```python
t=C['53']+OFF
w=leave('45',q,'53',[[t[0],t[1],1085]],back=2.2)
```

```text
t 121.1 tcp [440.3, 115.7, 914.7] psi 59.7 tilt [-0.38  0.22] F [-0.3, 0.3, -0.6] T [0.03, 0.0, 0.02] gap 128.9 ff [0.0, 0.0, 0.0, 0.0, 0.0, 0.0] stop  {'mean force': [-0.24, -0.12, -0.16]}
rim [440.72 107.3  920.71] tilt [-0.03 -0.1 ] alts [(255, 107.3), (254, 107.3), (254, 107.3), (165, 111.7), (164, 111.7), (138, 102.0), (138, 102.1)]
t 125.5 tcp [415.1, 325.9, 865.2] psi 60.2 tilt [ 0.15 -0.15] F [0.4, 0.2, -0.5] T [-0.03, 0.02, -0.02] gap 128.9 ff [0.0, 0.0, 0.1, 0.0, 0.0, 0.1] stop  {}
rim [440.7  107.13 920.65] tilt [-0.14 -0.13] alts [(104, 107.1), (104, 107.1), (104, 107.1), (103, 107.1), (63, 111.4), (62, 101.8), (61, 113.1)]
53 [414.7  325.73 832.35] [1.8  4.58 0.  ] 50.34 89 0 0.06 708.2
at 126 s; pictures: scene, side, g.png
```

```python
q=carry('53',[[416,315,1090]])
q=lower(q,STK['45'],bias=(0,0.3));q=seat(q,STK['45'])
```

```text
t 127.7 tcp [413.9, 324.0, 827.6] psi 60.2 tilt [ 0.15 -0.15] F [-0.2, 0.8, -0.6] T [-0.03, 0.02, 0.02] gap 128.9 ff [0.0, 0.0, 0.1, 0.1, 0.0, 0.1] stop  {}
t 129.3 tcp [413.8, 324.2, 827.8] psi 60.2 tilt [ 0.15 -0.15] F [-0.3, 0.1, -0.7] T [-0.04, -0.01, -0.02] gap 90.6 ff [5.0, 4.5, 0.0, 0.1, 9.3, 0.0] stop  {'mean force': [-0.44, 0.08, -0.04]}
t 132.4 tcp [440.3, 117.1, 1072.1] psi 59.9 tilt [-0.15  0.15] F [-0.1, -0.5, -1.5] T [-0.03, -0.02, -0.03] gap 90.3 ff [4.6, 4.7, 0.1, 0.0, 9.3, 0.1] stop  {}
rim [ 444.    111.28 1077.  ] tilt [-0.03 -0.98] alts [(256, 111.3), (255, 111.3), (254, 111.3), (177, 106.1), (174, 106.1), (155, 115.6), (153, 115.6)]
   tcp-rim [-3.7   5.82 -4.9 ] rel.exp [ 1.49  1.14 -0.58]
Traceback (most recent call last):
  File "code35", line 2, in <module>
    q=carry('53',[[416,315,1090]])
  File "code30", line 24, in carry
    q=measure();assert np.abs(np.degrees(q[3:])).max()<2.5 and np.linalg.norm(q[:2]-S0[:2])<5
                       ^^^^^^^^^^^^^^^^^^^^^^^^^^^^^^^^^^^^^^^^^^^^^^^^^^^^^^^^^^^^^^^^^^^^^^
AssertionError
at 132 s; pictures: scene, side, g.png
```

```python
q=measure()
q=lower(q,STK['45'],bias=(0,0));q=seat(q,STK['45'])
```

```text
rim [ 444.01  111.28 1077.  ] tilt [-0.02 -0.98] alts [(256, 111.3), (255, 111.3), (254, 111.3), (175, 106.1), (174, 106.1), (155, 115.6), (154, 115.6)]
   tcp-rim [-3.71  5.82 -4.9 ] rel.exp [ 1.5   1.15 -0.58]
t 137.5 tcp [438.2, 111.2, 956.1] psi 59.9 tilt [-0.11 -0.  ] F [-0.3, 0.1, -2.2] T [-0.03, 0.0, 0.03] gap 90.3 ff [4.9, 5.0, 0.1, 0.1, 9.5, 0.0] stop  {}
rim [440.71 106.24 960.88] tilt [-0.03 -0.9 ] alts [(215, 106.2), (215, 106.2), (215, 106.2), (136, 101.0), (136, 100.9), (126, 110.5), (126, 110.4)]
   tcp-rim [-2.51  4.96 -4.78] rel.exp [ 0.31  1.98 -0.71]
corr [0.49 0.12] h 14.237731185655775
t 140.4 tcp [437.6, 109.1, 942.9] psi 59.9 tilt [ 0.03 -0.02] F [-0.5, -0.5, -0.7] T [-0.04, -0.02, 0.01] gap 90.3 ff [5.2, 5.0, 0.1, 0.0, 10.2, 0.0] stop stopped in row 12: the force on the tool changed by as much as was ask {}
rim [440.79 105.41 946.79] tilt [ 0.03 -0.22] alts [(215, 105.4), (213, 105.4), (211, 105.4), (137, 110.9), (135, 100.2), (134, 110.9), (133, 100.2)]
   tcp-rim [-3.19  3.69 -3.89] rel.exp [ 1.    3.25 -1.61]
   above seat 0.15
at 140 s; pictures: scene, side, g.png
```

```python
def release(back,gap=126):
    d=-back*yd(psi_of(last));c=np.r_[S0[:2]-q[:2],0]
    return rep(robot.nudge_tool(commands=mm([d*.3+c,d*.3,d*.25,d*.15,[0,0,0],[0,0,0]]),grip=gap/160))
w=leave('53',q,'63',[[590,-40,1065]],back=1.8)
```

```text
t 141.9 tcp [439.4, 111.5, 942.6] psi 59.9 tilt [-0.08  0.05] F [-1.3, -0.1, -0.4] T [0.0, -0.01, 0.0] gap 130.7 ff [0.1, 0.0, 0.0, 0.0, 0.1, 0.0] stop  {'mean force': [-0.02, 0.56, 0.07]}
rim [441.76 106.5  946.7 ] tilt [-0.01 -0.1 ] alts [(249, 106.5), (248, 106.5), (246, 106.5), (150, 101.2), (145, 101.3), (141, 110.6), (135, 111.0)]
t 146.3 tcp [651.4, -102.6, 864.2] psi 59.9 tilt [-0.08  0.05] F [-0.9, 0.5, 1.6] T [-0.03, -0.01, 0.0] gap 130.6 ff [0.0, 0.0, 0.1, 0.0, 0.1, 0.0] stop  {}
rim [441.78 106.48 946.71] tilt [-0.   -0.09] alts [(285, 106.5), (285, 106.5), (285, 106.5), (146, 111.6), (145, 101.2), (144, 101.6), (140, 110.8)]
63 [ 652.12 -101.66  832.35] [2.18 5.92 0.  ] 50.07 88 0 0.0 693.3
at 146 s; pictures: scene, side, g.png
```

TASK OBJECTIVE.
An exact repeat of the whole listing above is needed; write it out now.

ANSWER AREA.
```python
t=C['53']+OFF
w=leave('45',q,'53',[[t[0],t[1],1085]],back=2.2)
```

```text
t 121.1 tcp [440.3, 115.7, 914.7] psi 59.7 tilt [-0.38  0.22] F [-0.3, 0.3, -0.6] T [0.03, 0.0, 0.02] gap 128.9 ff [0.0, 0.0, 0.0, 0.0, 0.0, 0.0] stop  {'mean force': [-0.24, -0.12, -0.16]}
rim [440.72 107.3  920.71] tilt [-0.03 -0.1 ] alts [(255, 107.3), (254, 107.3), (254, 107.3), (165, 111.7), (164, 111.7), (138, 102.0), (138, 102.1)]
t 125.5 tcp [415.1, 325.9, 865.2] psi 60.2 tilt [ 0.15 -0.15] F [0.4, 0.2, -0.5] T [-0.03, 0.02, -0.02] gap 128.9 ff [0.0, 0.0, 0.1, 0.0, 0.0, 0.1] stop  {}
rim [440.7  107.13 920.65] tilt [-0.14 -0.13] alts [(104, 107.1), (104, 107.1), (104, 107.1), (103, 107.1), (63, 111.4), (62, 101.8), (61, 113.1)]
53 [414.7  325.73 832.35] [1.8  4.58 0.  ] 50.34 89 0 0.06 708.2
at 126 s; pictures: scene, side, g.png
```

```python
q=carry('53',[[416,315,1090]])
q=lower(q,STK['45'],bias=(0,0.3));q=seat(q,STK['45'])
```

```text
t 127.7 tcp [413.9, 324.0, 827.6] psi 60.2 tilt [ 0.15 -0.15] F [-0.2, 0.8, -0.6] T [-0.03, 0.02, 0.02] gap 128.9 ff [0.0, 0.0, 0.1, 0.1, 0.0, 0.1] stop  {}
t 129.3 tcp [413.8, 324.2, 827.8] psi 60.2 tilt [ 0.15 -0.15] F [-0.3, 0.1, -0.7] T [-0.04, -0.01, -0.02] gap 90.6 ff [5.0, 4.5, 0.0, 0.1, 9.3, 0.0] stop  {'mean force': [-0.44, 0.08, -0.04]}
t 132.4 tcp [440.3, 117.1, 1072.1] psi 59.9 tilt [-0.15  0.15] F [-0.1, -0.5, -1.5] T [-0.03, -0.02, -0.03] gap 90.3 ff [4.6, 4.7, 0.1, 0.0, 9.3, 0.1] stop  {}
rim [ 444.    111.28 1077.  ] tilt [-0.03 -0.98] alts [(256, 111.3), (255, 111.3), (254, 111.3), (177, 106.1), (174, 106.1), (155, 115.6), (153, 115.6)]
   tcp-rim [-3.7   5.82 -4.9 ] rel.exp [ 1.49  1.14 -0.58]
Traceback (most recent call last):
  File "code35", line 2, in <module>
    q=carry('53',[[416,315,1090]])
  File "code30", line 24, in carry
    q=measure();assert np.abs(np.degrees(q[3:])).max()<2.5 and np.linalg.norm(q[:2]-S0[:2])<5
                       ^^^^^^^^^^^^^^^^^^^^^^^^^^^^^^^^^^^^^^^^^^^^^^^^^^^^^^^^^^^^^^^^^^^^^^
AssertionError
at 132 s; pictures: scene, side, g.png
```

```python
q=measure()
q=lower(q,STK['45'],bias=(0,0));q=seat(q,STK['45'])
```

```text
rim [ 444.01  111.28 1077.  ] tilt [-0.02 -0.98] alts [(256, 111.3), (255, 111.3), (254, 111.3), (175, 106.1), (174, 106.1), (155, 115.6), (154, 115.6)]
   tcp-rim [-3.71  5.82 -4.9 ] rel.exp [ 1.5   1.15 -0.58]
t 137.5 tcp [438.2, 111.2, 956.1] psi 59.9 tilt [-0.11 -0.  ] F [-0.3, 0.1, -2.2] T [-0.03, 0.0, 0.03] gap 90.3 ff [4.9, 5.0, 0.1, 0.1, 9.5, 0.0] stop  {}
rim [440.71 106.24 960.88] tilt [-0.03 -0.9 ] alts [(215, 106.2), (215, 106.2), (215, 106.2), (136, 101.0), (136, 100.9), (126, 110.5), (126, 110.4)]
   tcp-rim [-2.51  4.96 -4.78] rel.exp [ 0.31  1.98 -0.71]
corr [0.49 0.12] h 14.237731185655775
t 140.4 tcp [437.6, 109.1, 942.9] psi 59.9 tilt [ 0.03 -0.02] F [-0.5, -0.5, -0.7] T [-0.04, -0.02, 0.01] gap 90.3 ff [5.2, 5.0, 0.1, 0.0, 10.2, 0.0] stop stopped in row 12: the force on the tool changed by as much as was ask {}
rim [440.79 105.41 946.79] tilt [ 0.03 -0.22] alts [(215, 105.4), (213, 105.4), (211, 105.4), (137, 110.9), (135, 100.2), (134, 110.9), (133, 100.2)]
   tcp-rim [-3.19  3.69 -3.89] rel.exp [ 1.    3.25 -1.61]
   above seat 0.15
at 140 s; pictures: scene, side, g.png
```

```python
def release(back,gap=126):
    d=-back*yd(psi_of(last));c=np.r_[S0[:2]-q[:2],0]
    return rep(robot.nudge_tool(commands=mm([d*.3+c,d*.3,d*.25,d*.15,[0,0,0],[0,0,0]]),grip=gap/160))
w=leave('53',q,'63',[[590,-40,1065]],back=1.8)
```

```text
t 141.9 tcp [439.4, 111.5, 942.6] psi 59.9 tilt [-0.08  0.05] F [-1.3, -0.1, -0.4] T [0.0, -0.01, 0.0] gap 130.7 ff [0.1, 0.0, 0.0, 0.0, 0.1, 0.0] stop  {'mean force': [-0.02, 0.56, 0.07]}
rim [441.76 106.5  946.7 ] tilt [-0.01 -0.1 ] alts [(249, 106.5), (248, 106.5), (246, 106.5), (150, 101.2), (145, 101.3), (141, 110.6), (135, 111.0)]
t 146.3 tcp [651.4, -102.6, 864.2] psi 59.9 tilt [-0.08  0.05] F [-0.9, 0.5, 1.6] T [-0.03, -0.01, 0.0] gap 130.6 ff [0.0, 0.0, 0.1, 0.0, 0.1, 0.0] stop  {}
rim [441.78 106.48 946.71] tilt [-0.   -0.09] alts [(285, 106.5), (285, 106.5), (285, 106.5), (146, 111.6), (145, 101.2), (144, 101.6), (140, 110.8)]
63 [ 652.12 -101.66  832.35] [2.18 5.92 0.  ] 50.07 88 0 0.0 693.3
at 146 s; pictures: scene, side, g.png
```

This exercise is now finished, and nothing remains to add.